I assembled a small task group; it could not realistically be described as a department. Philip Flood, whom I had met only a few weeks earlier when I visited Washington, became head of the group. After receiving numerous briefings and meeting industry groups, my team and I set out for Europe in September. For the next seven weeks we traipsed around various European capitals putting our case, railing against high levels of European protection, particularly for agriculture, and not making a great deal of progress. Thirty-three years on, the essential elements of the Common Agricultural Policy, the main protective mechanism for agriculture in Europe, remain in place.
Australian and New Zealand farmers have been given a raw deal by the Europeans. By any measure, our primary producers are extremely efficient and do not receive high levels of protection from their respective governments, particularly when compared with the hefty support given to farmers in Europe, Japan and the United States.
Before I left for Europe, Phillip Lynch had brought down, in August, the second budget of the Fraser Government. For reasons I was not to know then, this budget would have a very significant impact on my political career over the following two years. Surprisingly, the budget contained significant tax cuts. I did not think that the tax cuts were necessary, nor had I thought the budget could afford them, but they would be popular.
Unfortunately, the budget had other problems: the revenue estimates on which it was put together would begin to come apart in only a few months. I learned later that there had been quite an argument between Treasury and the Department of Prime Minister and Cabinet regarding the wages growth figure: Treasury had estimated 7 per cent, the Department of Prime Minister and Cabinet had said it could be as high as 7.5 per cent. The Budget Committee of Cabinet had opted for the higher figure; it produced more revenue, thus making the tax cuts more supportable. The Treasury estimate turned out to be more accurate.
Whilst I was in Europe, speculation grew that Fraser would call an election towards the end of 1977. There was a strong case for an election before 30 June 1978, otherwise the double-dissolution election of 1975 would oblige a separate half-Senate election well before the middle of 1978. Fraser’s thinking, no doubt, was that if there were to be an early election then it was better to have it at the end of the calendar year so as to restore the more normal pattern in Australian politics. The speculation was in full swing when I returned to Australia towards the end of October.
On 27 October 1977, Fraser announced an election for 10 December. It was to be the fourth general election in five years. A rather lacklustre campaign commenced. With the benefit of hindsight, the result of the election was never really going to be in doubt. There was no way that the Australian public was going to re-elect Gough Whitlam, having so totally banished him from office just two years earlier. On the other hand, however, there was a bit of suspicion about the early election, despite the strong reasons for having simultaneous elections for the two houses, and a lack of interest in the campaign. Until late in the piece, the opinion polls were very equivocal. There was the further complication of the Australian Democrats.
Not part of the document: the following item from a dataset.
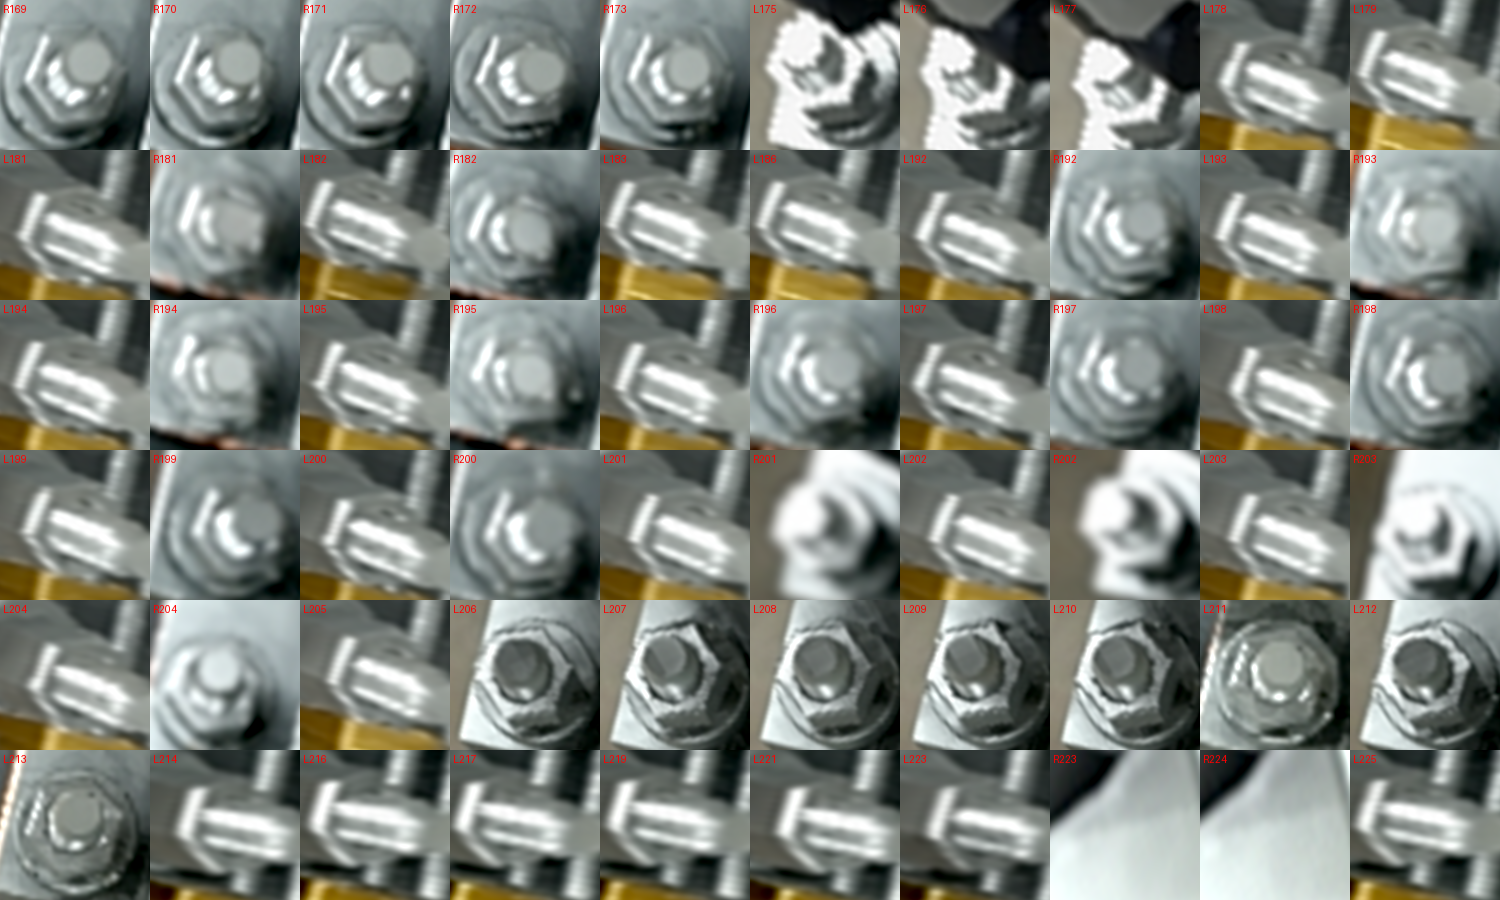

Some months earlier, Don Chipp had resigned from the Liberal Party and launched the Australian Democrats. He ran as somebody seeking to occupy the centre ground of Australian politics. Chipp had been a discontented soul since Fraser excluded him from the government he formed after the 1975 election. This was a major influence in his decision to form the Democrats. Don Chipp was an engaging personality who was a traditional ‘small l’ Liberal of the Victorian mould. Our worry was that the Democrats would rip votes from the Liberal Party and, through the preferential system, too many would wind up in Labor hands.